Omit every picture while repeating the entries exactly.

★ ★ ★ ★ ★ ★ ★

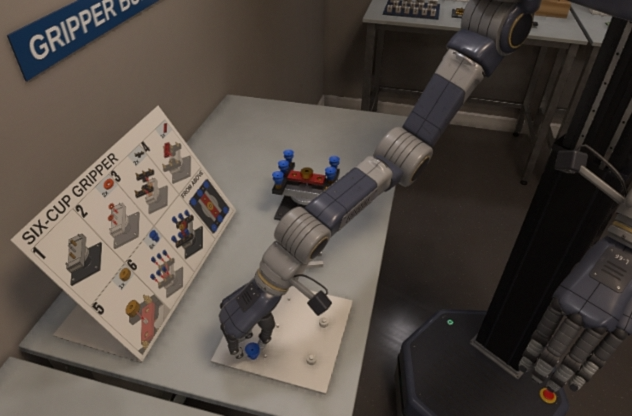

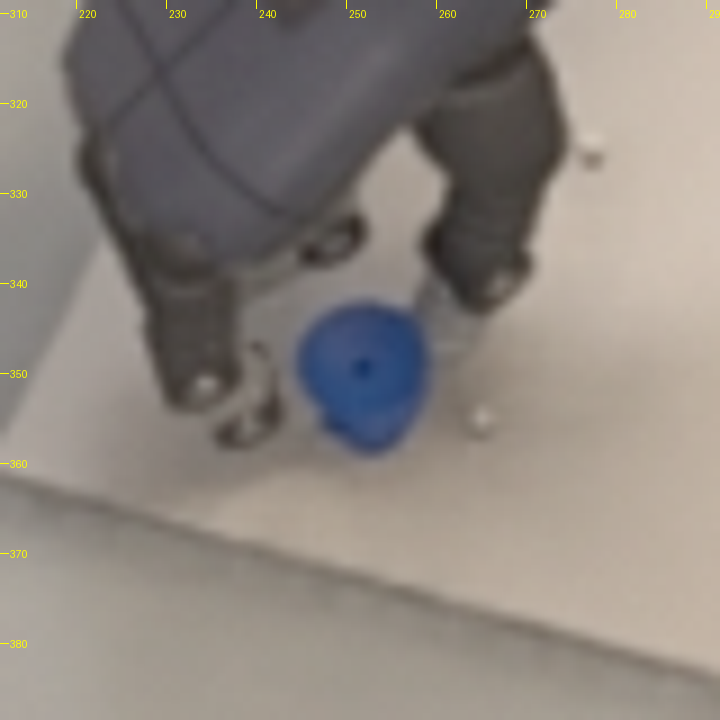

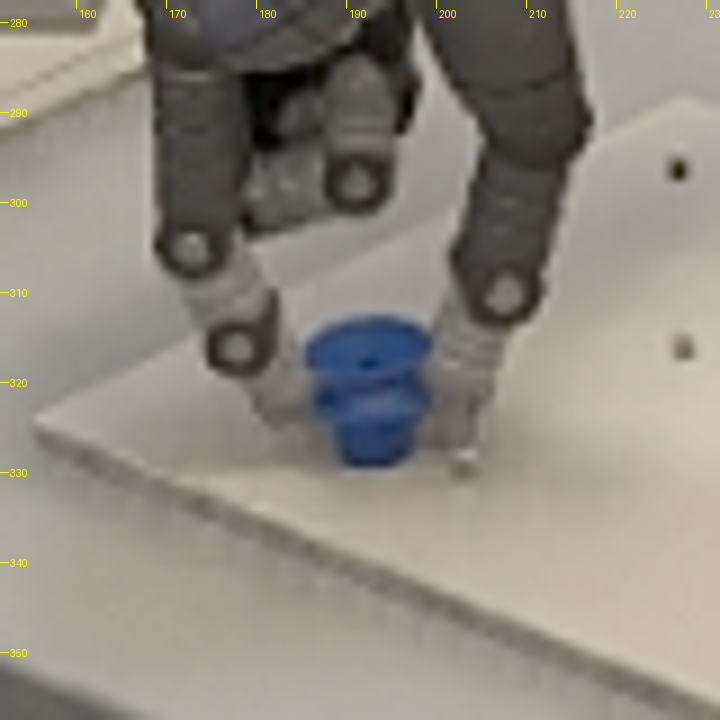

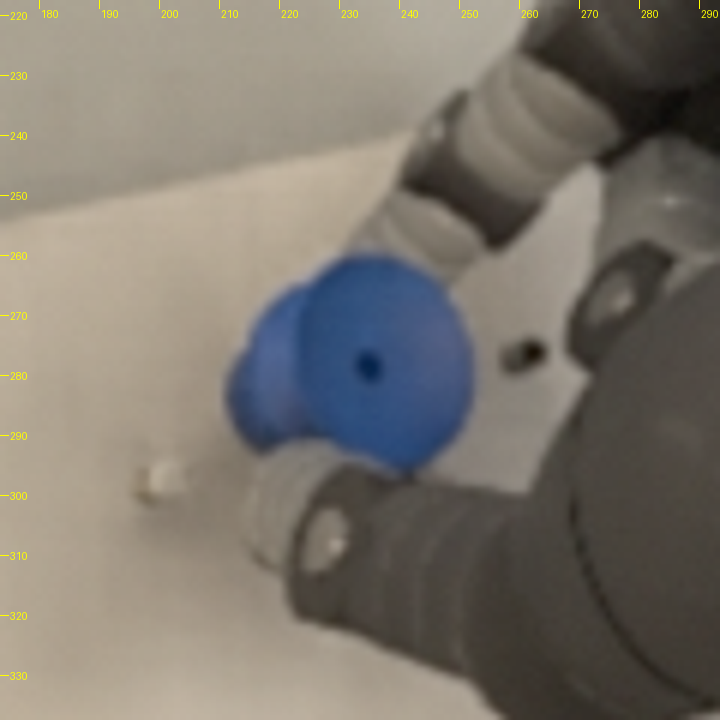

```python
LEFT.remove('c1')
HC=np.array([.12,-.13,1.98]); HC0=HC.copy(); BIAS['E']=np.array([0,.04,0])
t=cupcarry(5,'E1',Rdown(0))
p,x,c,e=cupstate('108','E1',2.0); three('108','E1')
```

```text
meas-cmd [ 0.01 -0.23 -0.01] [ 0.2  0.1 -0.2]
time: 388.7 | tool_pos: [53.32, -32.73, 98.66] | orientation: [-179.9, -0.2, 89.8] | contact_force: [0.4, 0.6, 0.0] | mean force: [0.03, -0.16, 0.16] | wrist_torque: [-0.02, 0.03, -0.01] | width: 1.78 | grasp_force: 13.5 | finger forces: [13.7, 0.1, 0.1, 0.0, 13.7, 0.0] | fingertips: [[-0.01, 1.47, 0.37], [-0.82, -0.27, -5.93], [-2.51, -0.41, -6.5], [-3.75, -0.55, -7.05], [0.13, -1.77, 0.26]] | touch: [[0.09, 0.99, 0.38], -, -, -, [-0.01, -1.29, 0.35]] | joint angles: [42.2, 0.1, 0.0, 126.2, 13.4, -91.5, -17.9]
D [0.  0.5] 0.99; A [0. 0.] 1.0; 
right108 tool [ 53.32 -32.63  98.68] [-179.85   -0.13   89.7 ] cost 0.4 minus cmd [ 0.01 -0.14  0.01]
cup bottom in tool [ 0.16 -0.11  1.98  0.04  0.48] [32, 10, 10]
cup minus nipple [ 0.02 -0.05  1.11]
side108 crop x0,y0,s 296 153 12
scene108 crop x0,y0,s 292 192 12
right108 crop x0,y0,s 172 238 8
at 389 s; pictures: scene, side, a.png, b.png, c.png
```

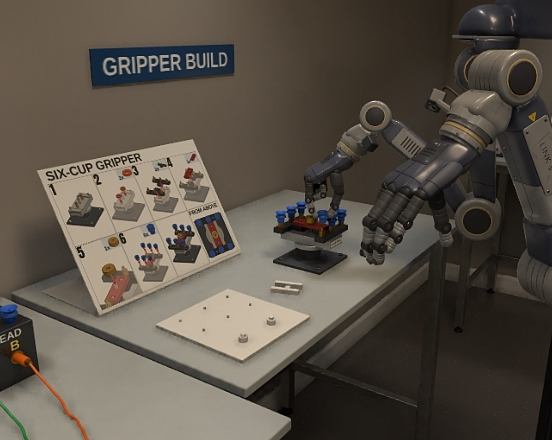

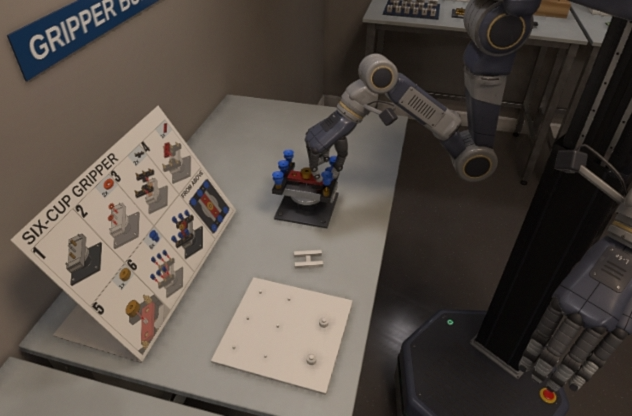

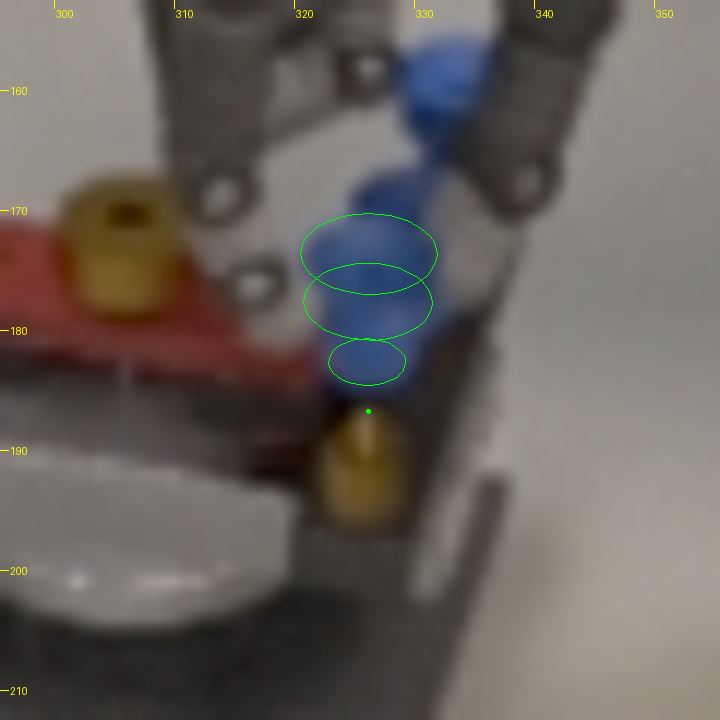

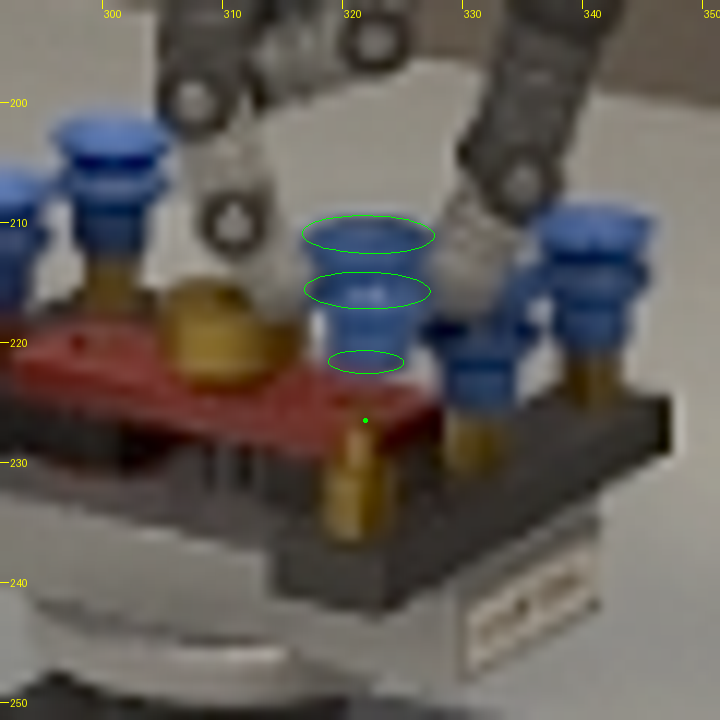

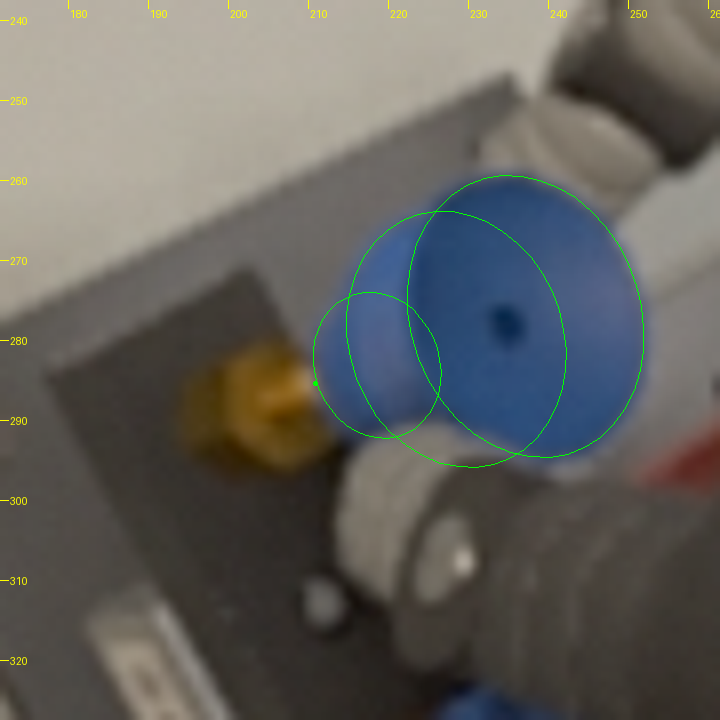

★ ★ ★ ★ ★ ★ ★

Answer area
```python
LEFT.remove('c1')
HC=np.array([.12,-.13,1.98]); HC0=HC.copy(); BIAS['E']=np.array([0,.04,0])
t=cupcarry(5,'E1',Rdown(0))
p,x,c,e=cupstate('108','E1',2.0); three('108','E1')
```

```text
meas-cmd [ 0.01 -0.23 -0.01] [ 0.2  0.1 -0.2]
time: 388.7 | tool_pos: [53.32, -32.73, 98.66] | orientation: [-179.9, -0.2, 89.8] | contact_force: [0.4, 0.6, 0.0] | mean force: [0.03, -0.16, 0.16] | wrist_torque: [-0.02, 0.03, -0.01] | width: 1.78 | grasp_force: 13.5 | finger forces: [13.7, 0.1, 0.1, 0.0, 13.7, 0.0] | fingertips: [[-0.01, 1.47, 0.37], [-0.82, -0.27, -5.93], [-2.51, -0.41, -6.5], [-3.75, -0.55, -7.05], [0.13, -1.77, 0.26]] | touch: [[0.09, 0.99, 0.38], -, -, -, [-0.01, -1.29, 0.35]] | joint angles: [42.2, 0.1, 0.0, 126.2, 13.4, -91.5, -17.9]
D [0.  0.5] 0.99; A [0. 0.] 1.0; 
right108 tool [ 53.32 -32.63  98.68] [-179.85   -0.13   89.7 ] cost 0.4 minus cmd [ 0.01 -0.14  0.01]
cup bottom in tool [ 0.16 -0.11  1.98  0.04  0.48] [32, 10, 10]
cup minus nipple [ 0.02 -0.05  1.11]
side108 crop x0,y0,s 296 153 12
scene108 crop x0,y0,s 292 192 12
right108 crop x0,y0,s 172 238 8
at 389 s; pictures: scene, side, a.png, b.png, c.png
```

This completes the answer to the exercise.